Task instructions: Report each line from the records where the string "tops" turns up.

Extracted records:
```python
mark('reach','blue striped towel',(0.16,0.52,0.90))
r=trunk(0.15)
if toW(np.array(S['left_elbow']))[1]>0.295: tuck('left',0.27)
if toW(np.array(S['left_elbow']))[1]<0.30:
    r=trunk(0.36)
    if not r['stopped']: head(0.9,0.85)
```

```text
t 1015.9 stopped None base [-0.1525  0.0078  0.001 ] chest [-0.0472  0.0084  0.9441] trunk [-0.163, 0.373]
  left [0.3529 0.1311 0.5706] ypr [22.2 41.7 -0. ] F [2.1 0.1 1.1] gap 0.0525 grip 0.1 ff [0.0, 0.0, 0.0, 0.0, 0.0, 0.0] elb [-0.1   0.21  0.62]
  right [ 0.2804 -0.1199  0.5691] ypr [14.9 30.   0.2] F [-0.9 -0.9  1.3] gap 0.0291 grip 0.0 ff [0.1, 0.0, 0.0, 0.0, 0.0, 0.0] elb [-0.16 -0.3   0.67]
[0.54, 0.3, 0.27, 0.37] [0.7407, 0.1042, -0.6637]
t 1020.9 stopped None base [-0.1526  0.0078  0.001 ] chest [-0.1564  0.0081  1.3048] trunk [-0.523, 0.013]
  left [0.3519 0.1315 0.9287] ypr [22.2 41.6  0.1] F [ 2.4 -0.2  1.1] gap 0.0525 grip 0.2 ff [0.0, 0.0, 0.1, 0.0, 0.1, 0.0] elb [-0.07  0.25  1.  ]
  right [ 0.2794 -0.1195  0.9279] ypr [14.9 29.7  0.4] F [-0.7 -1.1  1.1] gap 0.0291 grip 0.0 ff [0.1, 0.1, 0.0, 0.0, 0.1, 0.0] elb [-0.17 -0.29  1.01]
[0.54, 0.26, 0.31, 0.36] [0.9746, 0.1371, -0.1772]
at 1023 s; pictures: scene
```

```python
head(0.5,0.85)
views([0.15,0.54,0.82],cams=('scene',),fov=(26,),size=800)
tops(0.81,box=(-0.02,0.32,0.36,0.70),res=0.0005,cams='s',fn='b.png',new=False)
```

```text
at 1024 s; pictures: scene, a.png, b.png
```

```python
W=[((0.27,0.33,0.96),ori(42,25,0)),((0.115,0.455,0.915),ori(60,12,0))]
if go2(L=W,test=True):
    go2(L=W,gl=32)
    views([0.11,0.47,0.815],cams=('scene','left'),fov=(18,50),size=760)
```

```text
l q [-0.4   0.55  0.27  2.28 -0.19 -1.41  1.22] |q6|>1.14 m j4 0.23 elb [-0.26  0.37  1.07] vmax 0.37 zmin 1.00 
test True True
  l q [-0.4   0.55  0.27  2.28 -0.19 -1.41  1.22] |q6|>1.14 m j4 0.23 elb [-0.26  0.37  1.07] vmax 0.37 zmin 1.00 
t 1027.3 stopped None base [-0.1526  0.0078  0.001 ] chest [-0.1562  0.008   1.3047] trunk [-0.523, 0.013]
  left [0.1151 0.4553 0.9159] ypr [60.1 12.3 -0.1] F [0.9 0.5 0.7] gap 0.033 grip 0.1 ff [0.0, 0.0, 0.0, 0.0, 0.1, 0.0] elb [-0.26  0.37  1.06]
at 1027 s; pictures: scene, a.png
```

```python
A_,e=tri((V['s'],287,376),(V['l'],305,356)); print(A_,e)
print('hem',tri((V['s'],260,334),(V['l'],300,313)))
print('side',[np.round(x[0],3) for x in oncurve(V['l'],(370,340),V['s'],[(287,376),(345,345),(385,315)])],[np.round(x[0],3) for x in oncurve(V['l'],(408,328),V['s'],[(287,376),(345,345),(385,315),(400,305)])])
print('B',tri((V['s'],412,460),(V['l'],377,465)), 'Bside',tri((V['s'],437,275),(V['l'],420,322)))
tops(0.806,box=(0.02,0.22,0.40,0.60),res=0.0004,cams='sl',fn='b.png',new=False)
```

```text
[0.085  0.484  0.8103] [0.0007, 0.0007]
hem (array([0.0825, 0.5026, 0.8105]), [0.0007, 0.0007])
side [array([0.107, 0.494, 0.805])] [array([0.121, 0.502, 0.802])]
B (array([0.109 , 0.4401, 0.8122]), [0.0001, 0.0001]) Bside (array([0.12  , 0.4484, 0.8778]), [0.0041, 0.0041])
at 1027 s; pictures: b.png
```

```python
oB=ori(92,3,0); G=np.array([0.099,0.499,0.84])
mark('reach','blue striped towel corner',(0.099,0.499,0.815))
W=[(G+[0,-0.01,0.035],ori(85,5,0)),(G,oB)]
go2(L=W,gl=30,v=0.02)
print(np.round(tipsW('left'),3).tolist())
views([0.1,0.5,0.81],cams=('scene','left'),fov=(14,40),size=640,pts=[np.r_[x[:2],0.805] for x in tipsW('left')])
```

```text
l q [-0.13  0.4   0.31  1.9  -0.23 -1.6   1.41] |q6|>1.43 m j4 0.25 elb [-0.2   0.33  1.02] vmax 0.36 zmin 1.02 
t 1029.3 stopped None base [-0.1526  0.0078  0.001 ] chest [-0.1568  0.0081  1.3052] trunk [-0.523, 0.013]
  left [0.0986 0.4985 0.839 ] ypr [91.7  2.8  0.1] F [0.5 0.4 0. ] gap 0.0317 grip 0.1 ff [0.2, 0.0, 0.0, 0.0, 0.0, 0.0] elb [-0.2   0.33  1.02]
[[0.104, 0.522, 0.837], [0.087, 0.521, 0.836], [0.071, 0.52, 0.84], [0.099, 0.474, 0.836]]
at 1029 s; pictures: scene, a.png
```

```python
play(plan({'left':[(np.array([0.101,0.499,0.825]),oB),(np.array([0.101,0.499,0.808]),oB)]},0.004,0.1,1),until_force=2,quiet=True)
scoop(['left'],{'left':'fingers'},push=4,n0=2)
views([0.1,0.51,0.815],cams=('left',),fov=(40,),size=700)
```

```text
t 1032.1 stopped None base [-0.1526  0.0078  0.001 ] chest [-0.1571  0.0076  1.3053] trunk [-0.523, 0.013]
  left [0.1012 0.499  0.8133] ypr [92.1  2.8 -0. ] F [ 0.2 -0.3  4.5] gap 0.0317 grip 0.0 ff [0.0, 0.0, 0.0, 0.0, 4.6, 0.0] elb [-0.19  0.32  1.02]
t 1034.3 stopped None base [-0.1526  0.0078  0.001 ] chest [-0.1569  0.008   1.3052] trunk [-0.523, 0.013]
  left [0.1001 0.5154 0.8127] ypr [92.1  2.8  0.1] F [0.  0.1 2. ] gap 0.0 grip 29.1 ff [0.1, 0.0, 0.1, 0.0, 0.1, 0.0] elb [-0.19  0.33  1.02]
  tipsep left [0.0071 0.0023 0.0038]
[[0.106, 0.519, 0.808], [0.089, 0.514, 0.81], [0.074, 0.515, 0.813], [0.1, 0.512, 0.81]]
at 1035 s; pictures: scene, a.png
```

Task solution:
tops(0.81,box=(-0.02,0.32,0.36,0.70),res=0.0005,cams='s',fn='b.png',new=False)
tops(0.806,box=(0.02,0.22,0.40,0.60),res=0.0004,cams='sl',fn='b.png',new=False)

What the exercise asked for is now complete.